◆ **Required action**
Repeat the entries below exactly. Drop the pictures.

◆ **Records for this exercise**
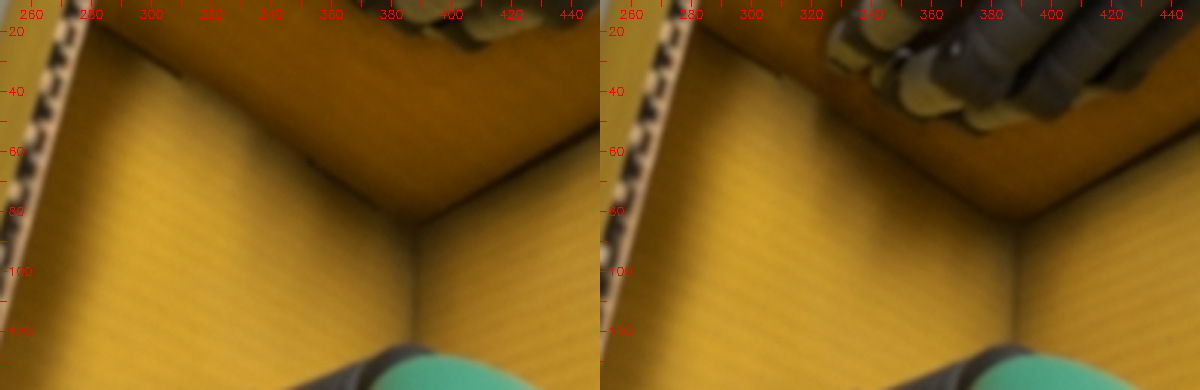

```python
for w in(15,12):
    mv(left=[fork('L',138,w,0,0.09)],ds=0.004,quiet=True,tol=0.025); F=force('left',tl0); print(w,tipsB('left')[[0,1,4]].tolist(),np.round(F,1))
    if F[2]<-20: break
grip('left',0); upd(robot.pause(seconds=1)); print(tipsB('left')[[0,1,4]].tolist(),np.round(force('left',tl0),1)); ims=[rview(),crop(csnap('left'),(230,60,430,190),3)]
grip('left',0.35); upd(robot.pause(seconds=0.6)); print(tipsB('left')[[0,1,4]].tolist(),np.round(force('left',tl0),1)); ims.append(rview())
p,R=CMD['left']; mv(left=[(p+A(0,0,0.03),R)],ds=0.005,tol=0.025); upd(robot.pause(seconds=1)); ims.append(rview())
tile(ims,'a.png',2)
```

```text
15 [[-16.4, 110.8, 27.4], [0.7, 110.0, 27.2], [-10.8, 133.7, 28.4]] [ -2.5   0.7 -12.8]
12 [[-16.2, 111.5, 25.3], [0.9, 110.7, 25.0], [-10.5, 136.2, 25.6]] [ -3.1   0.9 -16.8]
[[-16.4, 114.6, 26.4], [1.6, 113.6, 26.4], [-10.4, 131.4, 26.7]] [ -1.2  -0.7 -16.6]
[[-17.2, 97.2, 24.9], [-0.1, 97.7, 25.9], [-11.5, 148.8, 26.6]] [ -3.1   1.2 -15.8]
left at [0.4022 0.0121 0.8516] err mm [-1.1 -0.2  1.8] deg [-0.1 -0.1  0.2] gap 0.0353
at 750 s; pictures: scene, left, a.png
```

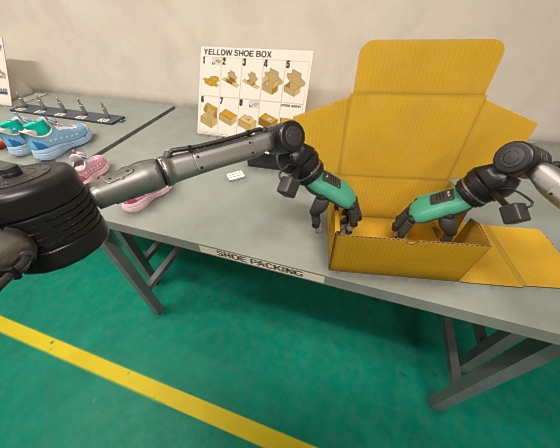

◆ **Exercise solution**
```python
for w in(15,12):
    mv(left=[fork('L',138,w,0,0.09)],ds=0.004,quiet=True,tol=0.025); F=force('left',tl0); print(w,tipsB('left')[[0,1,4]].tolist(),np.round(F,1))
    if F[2]<-20: break
grip('left',0); upd(robot.pause(seconds=1)); print(tipsB('left')[[0,1,4]].tolist(),np.round(force('left',tl0),1)); ims=[rview(),crop(csnap('left'),(230,60,430,190),3)]
grip('left',0.35); upd(robot.pause(seconds=0.6)); print(tipsB('left')[[0,1,4]].tolist(),np.round(force('left',tl0),1)); ims.append(rview())
p,R=CMD['left']; mv(left=[(p+A(0,0,0.03),R)],ds=0.005,tol=0.025); upd(robot.pause(seconds=1)); ims.append(rview())
tile(ims,'a.png',2)
```

```text
15 [[-16.4, 110.8, 27.4], [0.7, 110.0, 27.2], [-10.8, 133.7, 28.4]] [ -2.5   0.7 -12.8]
12 [[-16.2, 111.5, 25.3], [0.9, 110.7, 25.0], [-10.5, 136.2, 25.6]] [ -3.1   0.9 -16.8]
[[-16.4, 114.6, 26.4], [1.6, 113.6, 26.4], [-10.4, 131.4, 26.7]] [ -1.2  -0.7 -16.6]
[[-17.2, 97.2, 24.9], [-0.1, 97.7, 25.9], [-11.5, 148.8, 26.6]] [ -3.1   1.2 -15.8]
left at [0.4022 0.0121 0.8516] err mm [-1.1 -0.2  1.8] deg [-0.1 -0.1  0.2] gap 0.0353
at 750 s; pictures: scene, left, a.png
```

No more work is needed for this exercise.